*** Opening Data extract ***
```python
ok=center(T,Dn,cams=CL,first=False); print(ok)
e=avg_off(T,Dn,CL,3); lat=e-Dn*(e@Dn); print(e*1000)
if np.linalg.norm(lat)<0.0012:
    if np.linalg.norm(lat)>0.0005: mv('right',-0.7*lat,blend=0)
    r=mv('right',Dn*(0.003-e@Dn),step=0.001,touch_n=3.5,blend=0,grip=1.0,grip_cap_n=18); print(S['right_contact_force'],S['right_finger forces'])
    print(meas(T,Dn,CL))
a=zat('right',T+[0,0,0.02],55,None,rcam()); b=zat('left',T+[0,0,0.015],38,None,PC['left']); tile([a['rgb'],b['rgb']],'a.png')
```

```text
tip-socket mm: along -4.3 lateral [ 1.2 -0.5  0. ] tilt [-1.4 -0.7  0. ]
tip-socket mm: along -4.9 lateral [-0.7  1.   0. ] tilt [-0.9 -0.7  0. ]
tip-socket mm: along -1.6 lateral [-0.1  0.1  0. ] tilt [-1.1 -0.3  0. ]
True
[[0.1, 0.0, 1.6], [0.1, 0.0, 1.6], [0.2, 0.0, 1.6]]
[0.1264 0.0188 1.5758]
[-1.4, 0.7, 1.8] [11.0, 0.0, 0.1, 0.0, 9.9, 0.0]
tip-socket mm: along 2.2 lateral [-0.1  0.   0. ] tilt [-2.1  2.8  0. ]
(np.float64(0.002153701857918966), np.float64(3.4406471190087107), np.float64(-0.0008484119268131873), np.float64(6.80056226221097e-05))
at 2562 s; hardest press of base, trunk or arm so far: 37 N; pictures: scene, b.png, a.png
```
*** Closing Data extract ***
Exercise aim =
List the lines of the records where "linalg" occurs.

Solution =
if np.linalg.norm(lat)<0.0012:
    if np.linalg.norm(lat)>0.0005: mv('right',-0.7*lat,blend=0)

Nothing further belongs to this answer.